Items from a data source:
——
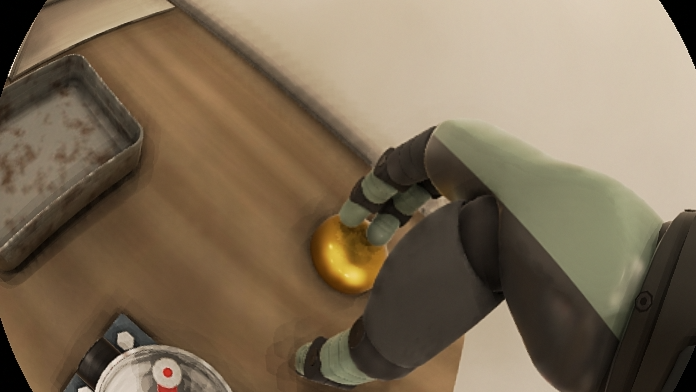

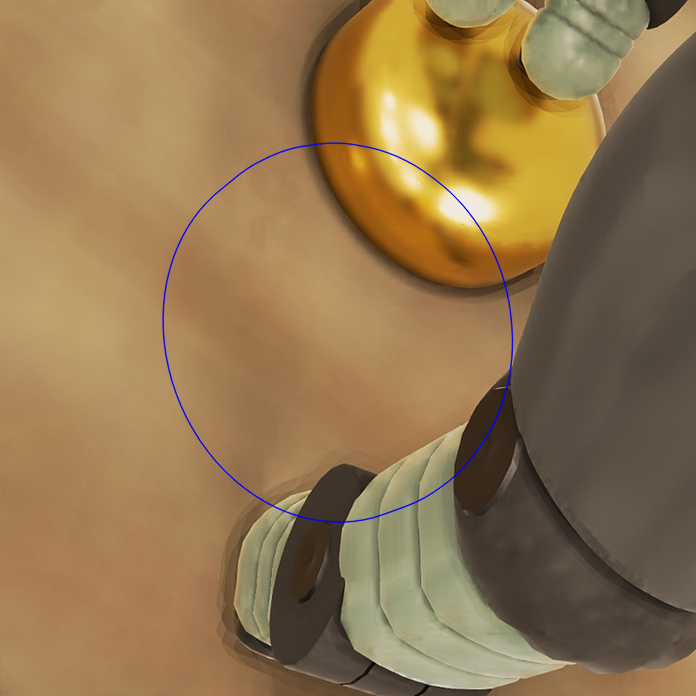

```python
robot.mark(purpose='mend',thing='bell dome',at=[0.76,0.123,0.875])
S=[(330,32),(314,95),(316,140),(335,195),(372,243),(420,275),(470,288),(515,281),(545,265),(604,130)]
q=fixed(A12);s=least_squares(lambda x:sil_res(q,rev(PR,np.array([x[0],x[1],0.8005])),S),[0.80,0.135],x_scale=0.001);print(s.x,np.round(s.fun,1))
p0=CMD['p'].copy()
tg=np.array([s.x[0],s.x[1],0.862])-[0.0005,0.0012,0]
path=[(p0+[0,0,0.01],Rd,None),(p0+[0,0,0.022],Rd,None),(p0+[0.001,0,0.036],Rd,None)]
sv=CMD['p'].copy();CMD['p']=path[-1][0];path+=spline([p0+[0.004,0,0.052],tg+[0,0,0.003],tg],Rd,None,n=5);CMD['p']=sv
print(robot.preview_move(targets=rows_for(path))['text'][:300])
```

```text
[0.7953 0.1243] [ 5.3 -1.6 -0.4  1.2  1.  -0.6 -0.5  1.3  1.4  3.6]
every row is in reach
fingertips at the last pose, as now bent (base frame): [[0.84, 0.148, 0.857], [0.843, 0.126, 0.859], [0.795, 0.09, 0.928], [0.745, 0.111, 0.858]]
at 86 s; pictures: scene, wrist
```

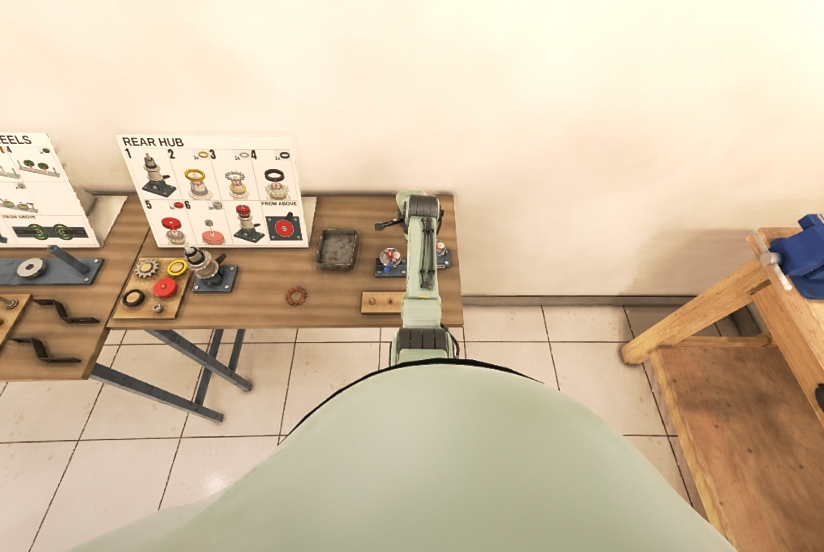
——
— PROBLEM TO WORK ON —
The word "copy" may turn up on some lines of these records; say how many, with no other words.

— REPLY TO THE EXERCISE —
2